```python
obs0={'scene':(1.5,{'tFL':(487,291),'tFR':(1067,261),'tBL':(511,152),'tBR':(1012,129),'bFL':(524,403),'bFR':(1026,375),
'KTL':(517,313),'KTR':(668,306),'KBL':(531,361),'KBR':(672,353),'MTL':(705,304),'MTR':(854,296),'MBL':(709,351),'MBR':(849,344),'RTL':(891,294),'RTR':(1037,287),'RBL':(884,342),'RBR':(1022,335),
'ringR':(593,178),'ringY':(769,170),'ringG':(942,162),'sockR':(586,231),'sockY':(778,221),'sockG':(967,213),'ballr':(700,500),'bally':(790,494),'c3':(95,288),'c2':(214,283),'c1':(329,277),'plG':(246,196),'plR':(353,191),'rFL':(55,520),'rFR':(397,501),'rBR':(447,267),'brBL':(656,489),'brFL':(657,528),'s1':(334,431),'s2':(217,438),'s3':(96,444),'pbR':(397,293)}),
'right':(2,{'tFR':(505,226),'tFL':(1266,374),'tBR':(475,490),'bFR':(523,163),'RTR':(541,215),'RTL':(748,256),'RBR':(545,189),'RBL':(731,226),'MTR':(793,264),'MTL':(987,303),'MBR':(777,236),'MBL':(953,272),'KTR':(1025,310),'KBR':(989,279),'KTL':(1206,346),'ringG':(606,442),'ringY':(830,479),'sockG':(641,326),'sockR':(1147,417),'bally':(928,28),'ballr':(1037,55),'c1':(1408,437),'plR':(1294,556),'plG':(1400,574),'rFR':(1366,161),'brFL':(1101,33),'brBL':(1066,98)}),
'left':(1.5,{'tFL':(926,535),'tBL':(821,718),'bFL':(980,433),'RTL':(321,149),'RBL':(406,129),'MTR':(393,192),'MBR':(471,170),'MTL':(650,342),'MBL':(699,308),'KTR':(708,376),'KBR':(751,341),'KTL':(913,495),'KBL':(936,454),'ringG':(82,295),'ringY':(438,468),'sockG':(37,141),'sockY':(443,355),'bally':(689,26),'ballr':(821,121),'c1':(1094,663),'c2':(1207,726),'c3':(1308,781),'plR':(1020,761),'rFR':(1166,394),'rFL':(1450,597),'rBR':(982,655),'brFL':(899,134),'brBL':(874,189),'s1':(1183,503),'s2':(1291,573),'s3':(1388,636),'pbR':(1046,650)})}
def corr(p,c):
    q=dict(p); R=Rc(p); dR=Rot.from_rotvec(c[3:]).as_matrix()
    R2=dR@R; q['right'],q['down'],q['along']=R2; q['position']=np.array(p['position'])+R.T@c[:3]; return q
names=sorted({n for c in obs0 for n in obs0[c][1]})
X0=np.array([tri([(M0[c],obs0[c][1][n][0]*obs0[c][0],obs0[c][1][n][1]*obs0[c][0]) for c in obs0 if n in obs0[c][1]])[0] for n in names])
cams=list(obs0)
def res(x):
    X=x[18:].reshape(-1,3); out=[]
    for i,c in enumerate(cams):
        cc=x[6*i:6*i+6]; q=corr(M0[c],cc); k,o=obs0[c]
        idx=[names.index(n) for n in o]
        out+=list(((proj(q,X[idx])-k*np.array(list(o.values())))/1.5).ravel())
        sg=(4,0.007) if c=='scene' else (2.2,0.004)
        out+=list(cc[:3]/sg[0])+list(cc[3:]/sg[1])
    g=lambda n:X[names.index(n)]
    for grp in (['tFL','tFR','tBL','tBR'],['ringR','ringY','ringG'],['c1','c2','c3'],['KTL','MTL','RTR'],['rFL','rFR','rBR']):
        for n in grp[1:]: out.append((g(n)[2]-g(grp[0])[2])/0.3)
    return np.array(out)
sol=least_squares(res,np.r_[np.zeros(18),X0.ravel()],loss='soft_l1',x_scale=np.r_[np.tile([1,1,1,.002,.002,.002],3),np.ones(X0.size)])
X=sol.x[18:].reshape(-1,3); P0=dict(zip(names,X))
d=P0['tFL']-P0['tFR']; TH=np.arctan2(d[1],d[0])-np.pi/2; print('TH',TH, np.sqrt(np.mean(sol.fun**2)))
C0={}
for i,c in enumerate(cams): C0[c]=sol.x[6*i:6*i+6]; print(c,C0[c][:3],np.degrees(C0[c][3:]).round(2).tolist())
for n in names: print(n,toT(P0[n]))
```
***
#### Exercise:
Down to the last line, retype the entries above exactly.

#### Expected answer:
```python
obs0={'scene':(1.5,{'tFL':(487,291),'tFR':(1067,261),'tBL':(511,152),'tBR':(1012,129),'bFL':(524,403),'bFR':(1026,375),
'KTL':(517,313),'KTR':(668,306),'KBL':(531,361),'KBR':(672,353),'MTL':(705,304),'MTR':(854,296),'MBL':(709,351),'MBR':(849,344),'RTL':(891,294),'RTR':(1037,287),'RBL':(884,342),'RBR':(1022,335),
'ringR':(593,178),'ringY':(769,170),'ringG':(942,162),'sockR':(586,231),'sockY':(778,221),'sockG':(967,213),'ballr':(700,500),'bally':(790,494),'c3':(95,288),'c2':(214,283),'c1':(329,277),'plG':(246,196),'plR':(353,191),'rFL':(55,520),'rFR':(397,501),'rBR':(447,267),'brBL':(656,489),'brFL':(657,528),'s1':(334,431),'s2':(217,438),'s3':(96,444),'pbR':(397,293)}),
'right':(2,{'tFR':(505,226),'tFL':(1266,374),'tBR':(475,490),'bFR':(523,163),'RTR':(541,215),'RTL':(748,256),'RBR':(545,189),'RBL':(731,226),'MTR':(793,264),'MTL':(987,303),'MBR':(777,236),'MBL':(953,272),'KTR':(1025,310),'KBR':(989,279),'KTL':(1206,346),'ringG':(606,442),'ringY':(830,479),'sockG':(641,326),'sockR':(1147,417),'bally':(928,28),'ballr':(1037,55),'c1':(1408,437),'plR':(1294,556),'plG':(1400,574),'rFR':(1366,161),'brFL':(1101,33),'brBL':(1066,98)}),
'left':(1.5,{'tFL':(926,535),'tBL':(821,718),'bFL':(980,433),'RTL':(321,149),'RBL':(406,129),'MTR':(393,192),'MBR':(471,170),'MTL':(650,342),'MBL':(699,308),'KTR':(708,376),'KBR':(751,341),'KTL':(913,495),'KBL':(936,454),'ringG':(82,295),'ringY':(438,468),'sockG':(37,141),'sockY':(443,355),'bally':(689,26),'ballr':(821,121),'c1':(1094,663),'c2':(1207,726),'c3':(1308,781),'plR':(1020,761),'rFR':(1166,394),'rFL':(1450,597),'rBR':(982,655),'brFL':(899,134),'brBL':(874,189),'s1':(1183,503),'s2':(1291,573),'s3':(1388,636),'pbR':(1046,650)})}
def corr(p,c):
    q=dict(p); R=Rc(p); dR=Rot.from_rotvec(c[3:]).as_matrix()
    R2=dR@R; q['right'],q['down'],q['along']=R2; q['position']=np.array(p['position'])+R.T@c[:3]; return q
names=sorted({n for c in obs0 for n in obs0[c][1]})
X0=np.array([tri([(M0[c],obs0[c][1][n][0]*obs0[c][0],obs0[c][1][n][1]*obs0[c][0]) for c in obs0 if n in obs0[c][1]])[0] for n in names])
cams=list(obs0)
def res(x):
    X=x[18:].reshape(-1,3); out=[]
    for i,c in enumerate(cams):
        cc=x[6*i:6*i+6]; q=corr(M0[c],cc); k,o=obs0[c]
        idx=[names.index(n) for n in o]
        out+=list(((proj(q,X[idx])-k*np.array(list(o.values())))/1.5).ravel())
        sg=(4,0.007) if c=='scene' else (2.2,0.004)
        out+=list(cc[:3]/sg[0])+list(cc[3:]/sg[1])
    g=lambda n:X[names.index(n)]
    for grp in (['tFL','tFR','tBL','tBR'],['ringR','ringY','ringG'],['c1','c2','c3'],['KTL','MTL','RTR'],['rFL','rFR','rBR']):
        for n in grp[1:]: out.append((g(n)[2]-g(grp[0])[2])/0.3)
    return np.array(out)
sol=least_squares(res,np.r_[np.zeros(18),X0.ravel()],loss='soft_l1',x_scale=np.r_[np.tile([1,1,1,.002,.002,.002],3),np.ones(X0.size)])
X=sol.x[18:].reshape(-1,3); P0=dict(zip(names,X))
d=P0['tFL']-P0['tFR']; TH=np.arctan2(d[1],d[0])-np.pi/2; print('TH',TH, np.sqrt(np.mean(sol.fun**2)))
C0={}
for i,c in enumerate(cams): C0[c]=sol.x[6*i:6*i+6]; print(c,C0[c][:3],np.degrees(C0[c][3:]).round(2).tolist())
for n in names: print(n,toT(P0[n]))
```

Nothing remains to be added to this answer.